Oliversmumsarmy · 25/11/2017 15:23

It sounds like you were all in a group at uni and when you called her out on how she told you. Your friends thoughts were, you and everyone else knew and she had to read it in the papers.

If you were such good friends why weren't you the one to tell her rather than let her read about it in the papers.
I would be re evaluating my friendship group if this happened.
Remember when you heard from her you had a day or so to come to terms with things whilst for her it was completely raw.

MargaretCavendish · 25/11/2017 15:24

She might be still cringing and not have replied to your DH's invitation or come to the party because she was thinking "Maybe Cherry's DH doesn't know that I upset her. What if I go to the party and Cherry turns to him and says 'what is SHE doing here?' like that bit in Gavin and Stacey.

Yes, I do think this too - that your DH inviting her without your knowledge might not have seemed like a very clear sign that you still wanted to be friends to her. That's why I think I'd definitely ask her to meet up now (without discussing the previous exchange at all), rather than just a 'happy Christmas' message, as I think the latter could come across as you trying to be 'civil', rather than actively friendly and she might still be wary.

mirialis · 25/11/2017 15:27

Maybe she's a bit pissed off that you knew he'd died for a few days and the details of his funeral but left her to find out the horrific details in the newspaper, and then when she messaged you in shock you sent her a pretty cutting reply. You say she was a "close friend from our uni class" - you don't seem to have acknowledged how she might have felt at all at discovering the awful news in graphic detail from a newspaper.

Mymycherrypie · 25/11/2017 15:32

I feel a bit for the friend. What is she didn't know what else to say. What if she felt that she wasn't "breaking" the news to you as such, but just expressing her own reaction. Maybe she was hoping for some support of her own and needed to talk about it. Your response wasn't bad but it didn't give her much of an opportunity to talk about her own grief, just about yours. Presumably she was still friends with him?

We had a friend die quite tragically when we were 20. We didn't have whatsapp then but there were a lot of "wow, can't believe this has happened!" phone calls to disseminate the news.
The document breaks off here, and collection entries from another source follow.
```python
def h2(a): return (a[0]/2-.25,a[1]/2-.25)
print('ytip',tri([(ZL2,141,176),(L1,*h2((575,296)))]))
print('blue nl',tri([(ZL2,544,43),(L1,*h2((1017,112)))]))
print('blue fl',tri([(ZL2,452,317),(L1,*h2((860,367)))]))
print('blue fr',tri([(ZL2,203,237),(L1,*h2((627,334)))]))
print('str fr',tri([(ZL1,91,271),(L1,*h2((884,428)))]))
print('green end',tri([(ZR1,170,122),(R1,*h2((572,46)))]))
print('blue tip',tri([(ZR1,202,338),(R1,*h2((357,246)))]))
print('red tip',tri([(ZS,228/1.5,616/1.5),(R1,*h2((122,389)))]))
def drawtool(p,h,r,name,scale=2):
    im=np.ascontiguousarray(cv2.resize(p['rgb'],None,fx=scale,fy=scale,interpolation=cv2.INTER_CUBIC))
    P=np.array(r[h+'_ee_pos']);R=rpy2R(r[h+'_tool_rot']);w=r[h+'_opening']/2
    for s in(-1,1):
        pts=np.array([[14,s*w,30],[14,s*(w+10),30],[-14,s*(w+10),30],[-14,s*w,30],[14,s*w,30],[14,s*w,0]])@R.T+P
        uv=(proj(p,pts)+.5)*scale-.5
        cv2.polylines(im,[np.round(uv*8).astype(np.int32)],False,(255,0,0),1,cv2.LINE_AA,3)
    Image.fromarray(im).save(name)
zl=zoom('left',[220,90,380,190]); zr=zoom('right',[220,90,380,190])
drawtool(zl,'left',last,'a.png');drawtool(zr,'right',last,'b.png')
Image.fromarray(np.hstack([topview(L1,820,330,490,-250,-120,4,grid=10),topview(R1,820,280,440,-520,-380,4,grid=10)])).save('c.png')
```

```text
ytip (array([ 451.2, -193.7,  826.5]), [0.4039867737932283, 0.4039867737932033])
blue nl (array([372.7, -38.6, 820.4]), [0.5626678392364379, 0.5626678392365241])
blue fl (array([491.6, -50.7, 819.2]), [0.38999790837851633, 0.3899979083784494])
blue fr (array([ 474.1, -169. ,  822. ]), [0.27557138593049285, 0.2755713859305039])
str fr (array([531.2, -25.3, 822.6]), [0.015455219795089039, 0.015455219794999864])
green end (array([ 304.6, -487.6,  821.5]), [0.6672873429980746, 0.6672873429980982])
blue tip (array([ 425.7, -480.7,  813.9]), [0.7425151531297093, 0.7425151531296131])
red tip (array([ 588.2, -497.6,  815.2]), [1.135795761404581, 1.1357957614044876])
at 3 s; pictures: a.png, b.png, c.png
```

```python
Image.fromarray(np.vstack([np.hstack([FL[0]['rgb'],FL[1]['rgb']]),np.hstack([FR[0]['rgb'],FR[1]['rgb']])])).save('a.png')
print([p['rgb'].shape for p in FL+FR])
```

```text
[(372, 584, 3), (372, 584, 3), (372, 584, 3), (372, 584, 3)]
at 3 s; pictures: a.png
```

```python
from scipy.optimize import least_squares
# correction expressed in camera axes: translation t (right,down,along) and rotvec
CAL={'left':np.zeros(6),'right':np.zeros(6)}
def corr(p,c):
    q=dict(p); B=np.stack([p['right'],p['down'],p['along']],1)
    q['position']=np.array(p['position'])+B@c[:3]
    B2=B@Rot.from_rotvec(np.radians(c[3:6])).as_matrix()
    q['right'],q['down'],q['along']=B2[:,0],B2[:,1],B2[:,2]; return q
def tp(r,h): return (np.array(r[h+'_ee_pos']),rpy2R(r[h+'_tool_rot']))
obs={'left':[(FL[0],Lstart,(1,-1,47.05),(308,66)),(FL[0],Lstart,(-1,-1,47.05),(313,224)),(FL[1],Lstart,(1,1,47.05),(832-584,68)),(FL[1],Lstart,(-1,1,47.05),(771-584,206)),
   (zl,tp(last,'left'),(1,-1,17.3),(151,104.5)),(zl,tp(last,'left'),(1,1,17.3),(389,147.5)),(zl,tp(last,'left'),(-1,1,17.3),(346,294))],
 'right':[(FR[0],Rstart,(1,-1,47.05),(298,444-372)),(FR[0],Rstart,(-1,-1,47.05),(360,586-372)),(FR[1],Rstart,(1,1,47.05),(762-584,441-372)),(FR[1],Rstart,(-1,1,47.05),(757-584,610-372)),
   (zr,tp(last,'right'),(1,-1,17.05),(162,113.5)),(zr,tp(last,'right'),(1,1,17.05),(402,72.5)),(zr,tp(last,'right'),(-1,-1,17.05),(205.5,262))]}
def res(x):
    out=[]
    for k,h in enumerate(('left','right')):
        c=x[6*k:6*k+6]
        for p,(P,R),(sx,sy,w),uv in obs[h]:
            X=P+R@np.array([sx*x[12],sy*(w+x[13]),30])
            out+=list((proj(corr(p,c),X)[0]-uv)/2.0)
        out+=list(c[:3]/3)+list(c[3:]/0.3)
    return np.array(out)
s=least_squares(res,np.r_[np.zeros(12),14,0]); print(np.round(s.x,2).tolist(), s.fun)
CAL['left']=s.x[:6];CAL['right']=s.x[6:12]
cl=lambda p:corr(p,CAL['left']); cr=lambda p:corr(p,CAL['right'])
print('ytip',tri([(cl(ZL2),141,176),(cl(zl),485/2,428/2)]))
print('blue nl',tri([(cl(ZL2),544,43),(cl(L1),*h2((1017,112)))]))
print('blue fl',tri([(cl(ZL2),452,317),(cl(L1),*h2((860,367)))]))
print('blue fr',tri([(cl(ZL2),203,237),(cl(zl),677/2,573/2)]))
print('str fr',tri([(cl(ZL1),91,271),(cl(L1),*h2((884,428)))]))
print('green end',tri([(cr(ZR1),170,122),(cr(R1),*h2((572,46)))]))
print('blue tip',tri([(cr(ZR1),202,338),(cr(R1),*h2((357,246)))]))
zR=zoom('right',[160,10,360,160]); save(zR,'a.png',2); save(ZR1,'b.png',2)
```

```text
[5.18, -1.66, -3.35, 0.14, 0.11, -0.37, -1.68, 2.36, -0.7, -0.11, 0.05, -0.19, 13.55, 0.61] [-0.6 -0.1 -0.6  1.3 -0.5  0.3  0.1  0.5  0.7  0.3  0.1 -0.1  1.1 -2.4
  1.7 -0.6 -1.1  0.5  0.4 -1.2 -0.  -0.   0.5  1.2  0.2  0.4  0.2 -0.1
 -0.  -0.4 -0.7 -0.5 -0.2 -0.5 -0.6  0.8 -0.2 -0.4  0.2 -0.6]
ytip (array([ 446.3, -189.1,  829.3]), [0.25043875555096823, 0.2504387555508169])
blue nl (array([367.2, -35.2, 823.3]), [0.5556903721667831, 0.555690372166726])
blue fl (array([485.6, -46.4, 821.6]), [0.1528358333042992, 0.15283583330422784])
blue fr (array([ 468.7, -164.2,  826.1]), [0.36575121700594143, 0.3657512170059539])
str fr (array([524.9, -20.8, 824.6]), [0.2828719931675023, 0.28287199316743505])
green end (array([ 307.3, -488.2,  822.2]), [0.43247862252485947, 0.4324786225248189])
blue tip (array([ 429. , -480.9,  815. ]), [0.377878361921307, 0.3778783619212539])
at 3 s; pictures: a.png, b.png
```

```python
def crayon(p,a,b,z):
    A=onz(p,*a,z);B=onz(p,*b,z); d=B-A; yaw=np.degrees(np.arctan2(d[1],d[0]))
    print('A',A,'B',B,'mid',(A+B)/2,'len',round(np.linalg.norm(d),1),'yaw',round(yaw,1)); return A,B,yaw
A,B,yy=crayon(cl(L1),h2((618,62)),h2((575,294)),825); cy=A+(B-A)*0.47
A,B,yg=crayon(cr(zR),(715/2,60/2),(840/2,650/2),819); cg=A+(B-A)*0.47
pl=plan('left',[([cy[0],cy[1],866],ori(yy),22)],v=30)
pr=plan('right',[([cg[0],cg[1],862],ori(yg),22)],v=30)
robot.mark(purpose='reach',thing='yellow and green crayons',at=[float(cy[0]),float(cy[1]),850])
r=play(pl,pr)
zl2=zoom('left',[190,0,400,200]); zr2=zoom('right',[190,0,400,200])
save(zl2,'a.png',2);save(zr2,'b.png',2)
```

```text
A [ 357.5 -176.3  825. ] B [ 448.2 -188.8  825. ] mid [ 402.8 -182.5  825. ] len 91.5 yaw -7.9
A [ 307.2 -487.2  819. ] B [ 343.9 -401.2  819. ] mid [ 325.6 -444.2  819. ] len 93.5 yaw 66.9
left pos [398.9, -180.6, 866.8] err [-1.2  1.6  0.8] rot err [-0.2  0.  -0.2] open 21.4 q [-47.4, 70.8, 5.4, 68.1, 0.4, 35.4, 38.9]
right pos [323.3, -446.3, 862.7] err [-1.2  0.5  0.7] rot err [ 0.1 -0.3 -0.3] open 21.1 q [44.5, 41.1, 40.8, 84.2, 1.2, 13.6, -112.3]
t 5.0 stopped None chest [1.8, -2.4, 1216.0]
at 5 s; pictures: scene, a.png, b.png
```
His death also made the news - it was quite a shock and not all of us had time to moderate our responses.

Atenco · 25/11/2017 15:43

if I’d received that kind of response off you I’d have immediately replying saying god I’m sorry I didn’t realise it might be sensitive due to timings involved etc. You ok?

I love this.

I find most people cannot take criticism, even when given with the best of intentions. It takes a lot of maturity.

What I mean is don't just write off this friendship. Go with the whatapp idea. It might work.

Mummyoflittledragon · 25/11/2017 15:49

dissapointedafternoon

If someone sent me that message, I’d think they were being sarcastic.

And really. A school teacher on her period. Really?! Really?!! Biscuit

Don’t we get enough misogynistic banter from males that we have to dish it out to ourselves? Hmm

Bedtimebunny · 25/11/2017 15:54

From reading your posts OP it sounds to me like your friend might be the anxious sort - she doesn't like speaking on the phone and has avoided conflict.

She is probably embarrassed at the message she sent after you (rightly) pointed out how insensitive it was and finds it easier to ignore than apologise.

Not that I think this is an excuse - I think the message she sent was awful and she should have apologised if she valued your feelings and friendship.

What you should do next depends on what YOU want, OP. Would you like to try and salvage the friendship or would it not bother you thatich to just draw a line under it, accept it won't be the same again and move on? Both options are reasonable.

As things are left now the ball is already in her court imo, as she hasn't apologised after you expressed distress at her insensitive message.